Fahrenheit 2019

In Ray Bradbury’s Fahrenheit 451, the antagonist, Beatty, delivers a memorable villain-monologue to the novel’s protagonist, Guy Montag. Montag has begun to have doubts about what they do as firemen–i.e. burn books, which are illegal in Bradbury’s dystopian future. Beatty attempts to set him straight with brief cultural history.

The entire speech, which goes on for several pages, is a tour de force that’s well worth reading in its entirety. (Go on, you know you have an old copy from high school somewhere on your shelves. It’s pages 51-59 in my 2013 Simon & Schuster edition). But here’s one excerpt from Beatty’s speech that knocks my socks off:

Speed up the film, quick. Click, Pic, Look, Eye, Now, Flick, Here, There, Swift, Pace, Up, Down, In, Out, Why, How, Who, What, Where, Eh? Uh! Bang! Smack! Wallop, Bing, Bong, Boom! Digest-digests, digest-digest-digests. Politics? One column, two sentences, a headline! Then, in mid-air, all vanishes! Whirl man’s mind around about so fast under the pumping hands of publishers, exploiters, broadcasters that the centrifuge flings off all unnecessary, time-wasting thought!

Captain Beatty

Fahrenheit was published in 1953.

1953!

You’d be hard pressed to find a better description of the media culture of 2019.

I’m not one to get caught up in how well (or not) science-fiction predicts the future. That’s not the point.
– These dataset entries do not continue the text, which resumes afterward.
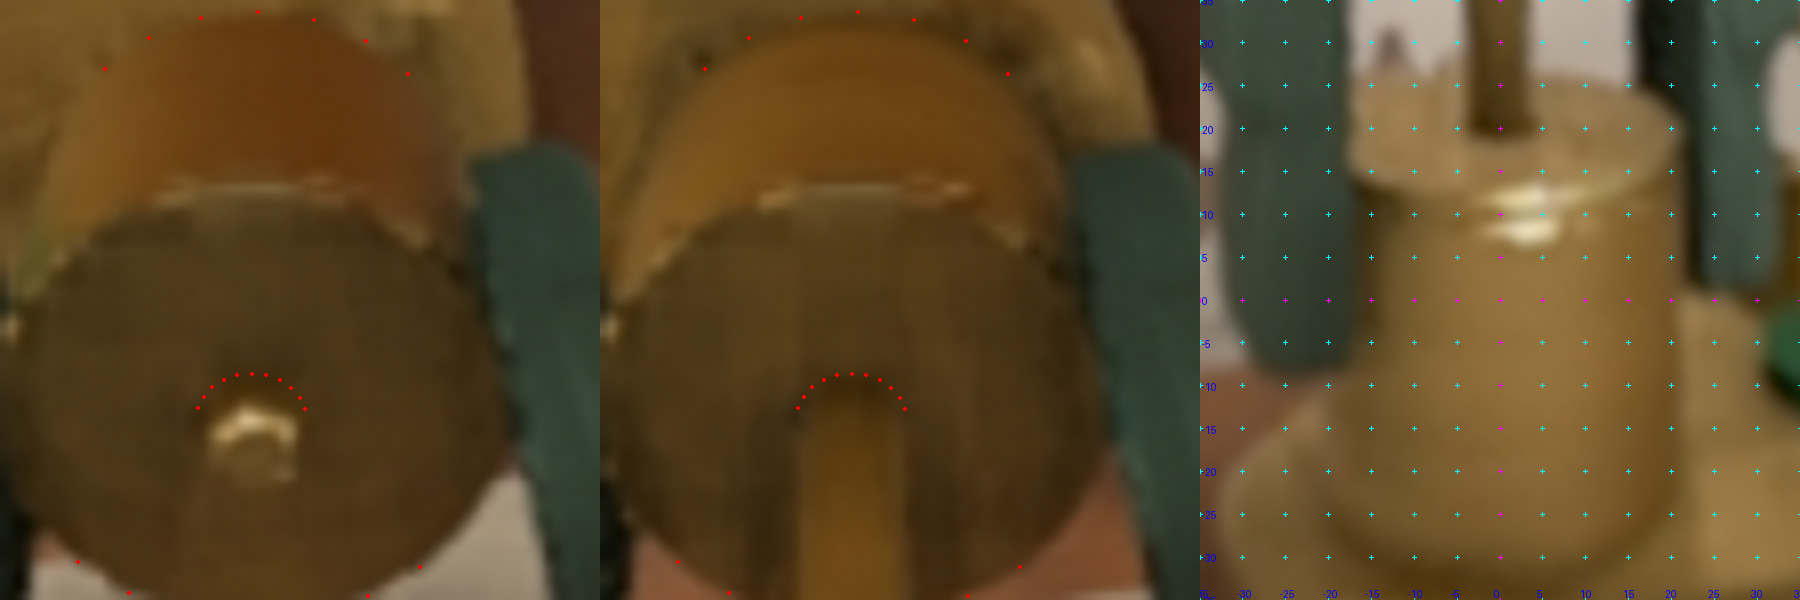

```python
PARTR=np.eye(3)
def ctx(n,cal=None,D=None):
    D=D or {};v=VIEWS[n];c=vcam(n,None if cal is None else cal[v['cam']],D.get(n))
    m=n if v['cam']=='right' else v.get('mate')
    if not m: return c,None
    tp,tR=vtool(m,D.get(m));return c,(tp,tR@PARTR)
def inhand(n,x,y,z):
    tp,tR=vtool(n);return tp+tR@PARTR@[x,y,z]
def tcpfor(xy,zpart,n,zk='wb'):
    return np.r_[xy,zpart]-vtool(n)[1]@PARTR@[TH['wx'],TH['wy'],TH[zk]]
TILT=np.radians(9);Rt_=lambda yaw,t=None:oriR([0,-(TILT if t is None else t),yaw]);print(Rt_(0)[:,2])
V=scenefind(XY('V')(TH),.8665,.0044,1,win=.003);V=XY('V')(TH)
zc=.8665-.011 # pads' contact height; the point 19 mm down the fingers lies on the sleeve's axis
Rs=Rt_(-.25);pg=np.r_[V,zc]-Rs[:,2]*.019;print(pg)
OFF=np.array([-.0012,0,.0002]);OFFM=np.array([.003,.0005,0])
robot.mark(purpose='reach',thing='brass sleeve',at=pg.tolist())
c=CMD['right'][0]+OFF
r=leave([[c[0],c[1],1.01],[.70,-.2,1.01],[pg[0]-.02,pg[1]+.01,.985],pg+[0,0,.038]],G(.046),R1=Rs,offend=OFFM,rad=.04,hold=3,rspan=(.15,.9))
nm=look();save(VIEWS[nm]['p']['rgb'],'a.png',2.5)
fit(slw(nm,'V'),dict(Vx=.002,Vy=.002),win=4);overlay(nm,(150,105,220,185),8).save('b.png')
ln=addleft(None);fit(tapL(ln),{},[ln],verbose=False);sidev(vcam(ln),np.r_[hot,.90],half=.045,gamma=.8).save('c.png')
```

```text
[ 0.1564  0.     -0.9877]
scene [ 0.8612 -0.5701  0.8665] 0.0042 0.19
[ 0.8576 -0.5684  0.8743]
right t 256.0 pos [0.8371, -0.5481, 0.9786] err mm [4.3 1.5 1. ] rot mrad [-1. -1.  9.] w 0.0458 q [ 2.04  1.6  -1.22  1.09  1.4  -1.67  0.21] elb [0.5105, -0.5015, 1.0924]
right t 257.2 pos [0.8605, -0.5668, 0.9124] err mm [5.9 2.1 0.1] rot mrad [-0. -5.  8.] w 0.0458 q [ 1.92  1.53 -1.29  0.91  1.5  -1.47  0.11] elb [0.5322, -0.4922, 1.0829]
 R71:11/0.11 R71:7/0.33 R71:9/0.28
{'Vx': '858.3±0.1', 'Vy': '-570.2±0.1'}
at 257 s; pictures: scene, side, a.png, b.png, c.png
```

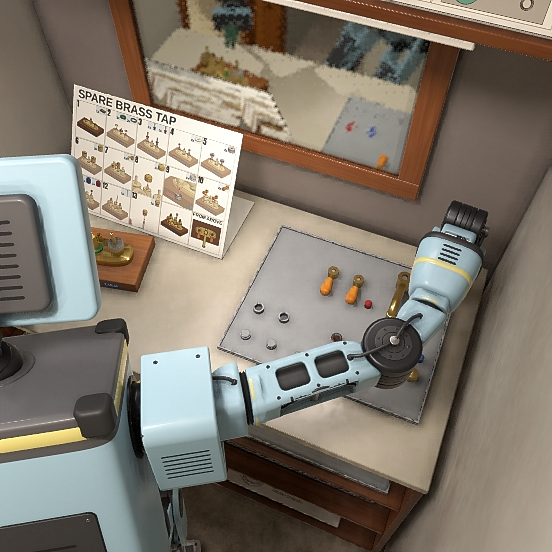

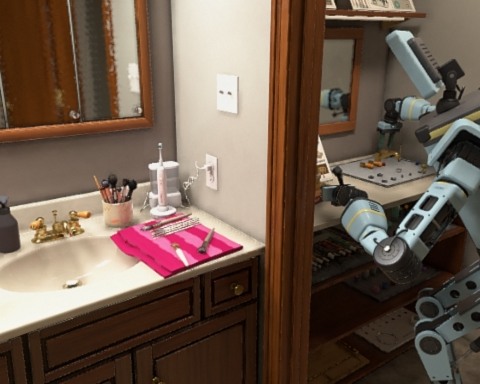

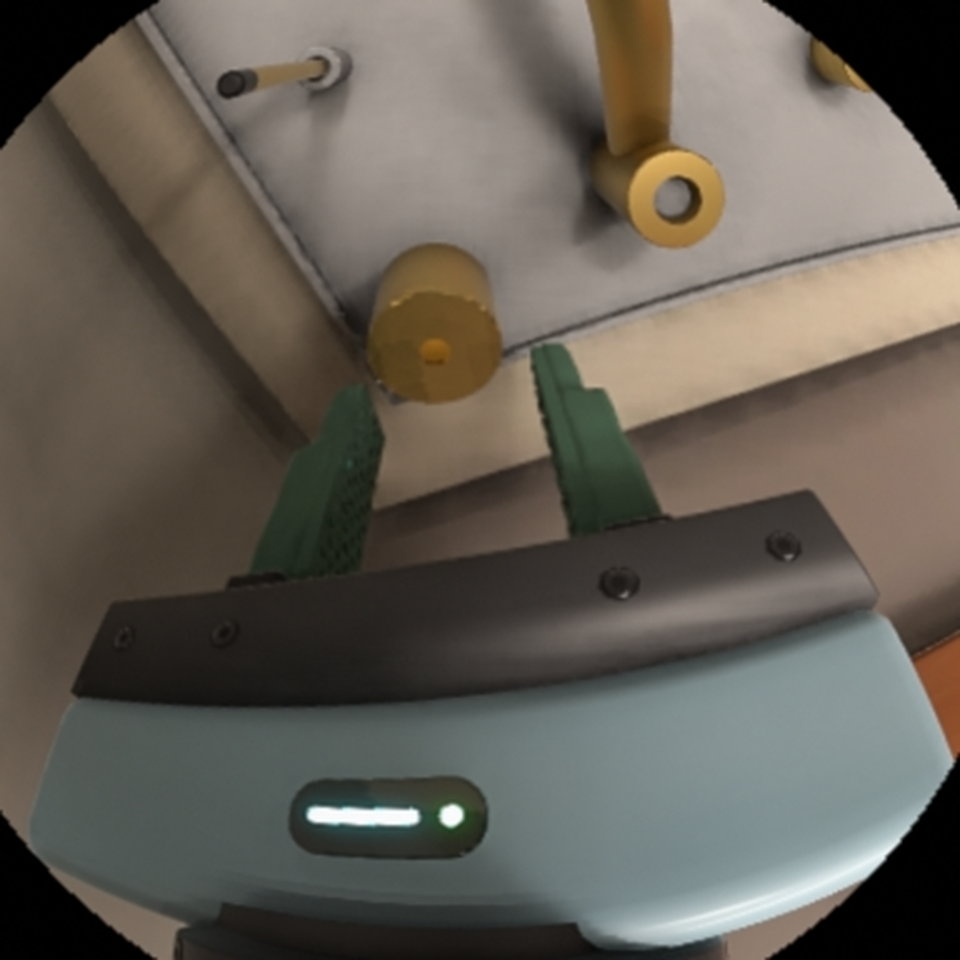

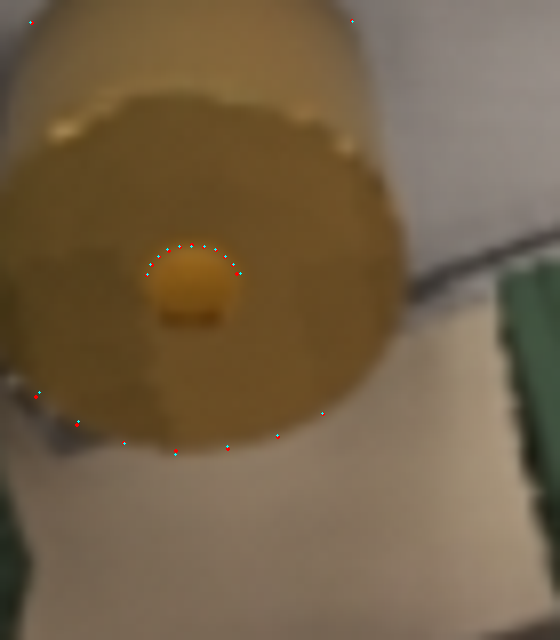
But if Bradbury is prophetic here, it’s not because he’s predicted anything; it’s because he has as sharp an insight into human nature as any writer of the Twentieth (or Twenty-First) Century. Like any good prophet, his words cut deep with painful truths that the culture doesn’t want to hear about itself.

By my count, this passage is 473 characters long, or about four Tweets. The novel itself is relatively short, clocking in under 50,000 words (shorter than Harry Potter and the Sorcerer’s Stone). I hope it’s not too long for people to keep reading it.

Our screens certainly don’t want us to. Guy Montag’s screen-addicted wife, Mildred, has her screens on the parlor walls; we have them on our walls, on our laps, in our pockets, under our pillows. It might turn out that paper doesn’t burn at 451-degrees Fahrenheit. Maybe it just combusts into nothingness at the temperature of a warm lithium-ion battery.